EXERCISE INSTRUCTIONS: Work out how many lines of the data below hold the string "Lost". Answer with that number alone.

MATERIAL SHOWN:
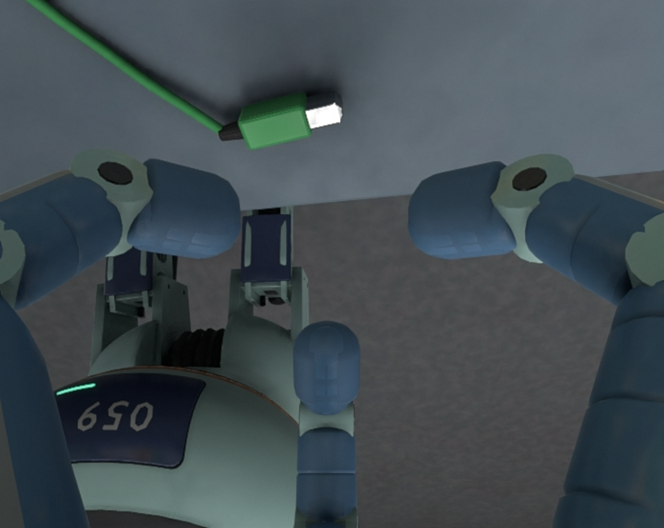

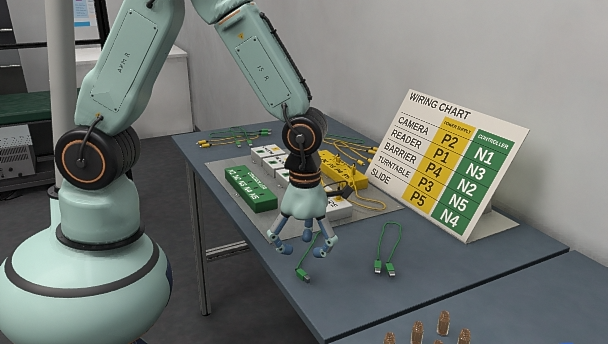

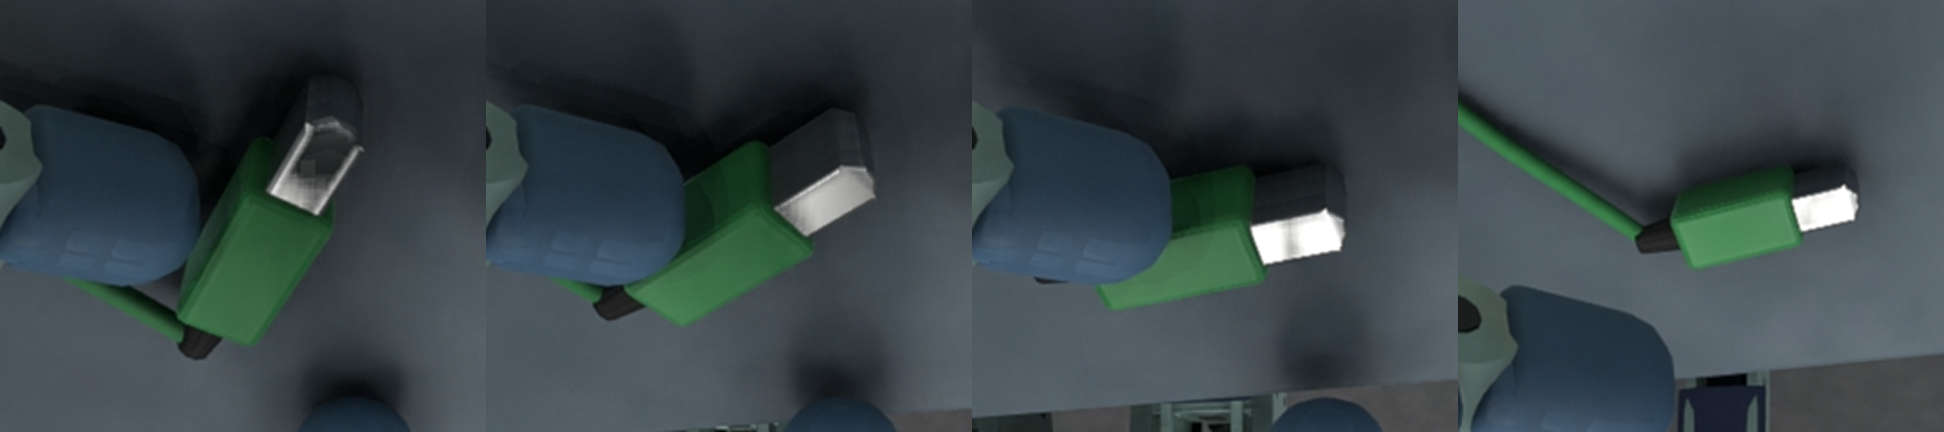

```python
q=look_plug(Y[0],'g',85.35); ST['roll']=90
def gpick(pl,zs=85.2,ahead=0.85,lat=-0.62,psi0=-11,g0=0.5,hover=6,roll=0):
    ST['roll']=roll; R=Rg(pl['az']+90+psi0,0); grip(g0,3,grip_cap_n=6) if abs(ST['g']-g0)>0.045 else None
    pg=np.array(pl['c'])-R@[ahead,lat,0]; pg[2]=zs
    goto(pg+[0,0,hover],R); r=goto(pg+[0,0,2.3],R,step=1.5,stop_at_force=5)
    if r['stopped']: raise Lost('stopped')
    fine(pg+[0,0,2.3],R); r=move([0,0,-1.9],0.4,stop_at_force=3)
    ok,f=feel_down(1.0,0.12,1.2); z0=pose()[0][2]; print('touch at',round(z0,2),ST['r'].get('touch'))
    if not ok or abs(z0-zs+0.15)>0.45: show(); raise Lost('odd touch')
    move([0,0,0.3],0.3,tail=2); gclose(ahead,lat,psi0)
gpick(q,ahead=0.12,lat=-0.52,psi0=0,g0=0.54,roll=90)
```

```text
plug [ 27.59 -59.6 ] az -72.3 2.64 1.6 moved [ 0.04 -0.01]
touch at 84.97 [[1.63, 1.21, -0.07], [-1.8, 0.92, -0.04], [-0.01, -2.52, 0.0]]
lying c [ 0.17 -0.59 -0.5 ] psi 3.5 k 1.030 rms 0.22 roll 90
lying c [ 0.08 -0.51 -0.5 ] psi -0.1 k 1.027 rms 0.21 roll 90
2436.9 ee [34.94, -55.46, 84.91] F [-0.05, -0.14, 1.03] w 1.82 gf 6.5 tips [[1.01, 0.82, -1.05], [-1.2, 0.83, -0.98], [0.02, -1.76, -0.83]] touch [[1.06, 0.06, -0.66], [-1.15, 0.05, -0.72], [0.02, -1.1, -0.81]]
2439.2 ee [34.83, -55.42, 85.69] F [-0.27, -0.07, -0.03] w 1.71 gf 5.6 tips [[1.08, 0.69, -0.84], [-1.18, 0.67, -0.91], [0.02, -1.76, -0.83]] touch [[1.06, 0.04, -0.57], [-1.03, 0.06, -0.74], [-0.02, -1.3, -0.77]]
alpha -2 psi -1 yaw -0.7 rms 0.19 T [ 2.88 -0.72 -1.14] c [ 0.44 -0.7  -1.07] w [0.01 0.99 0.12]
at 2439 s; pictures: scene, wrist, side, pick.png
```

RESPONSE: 2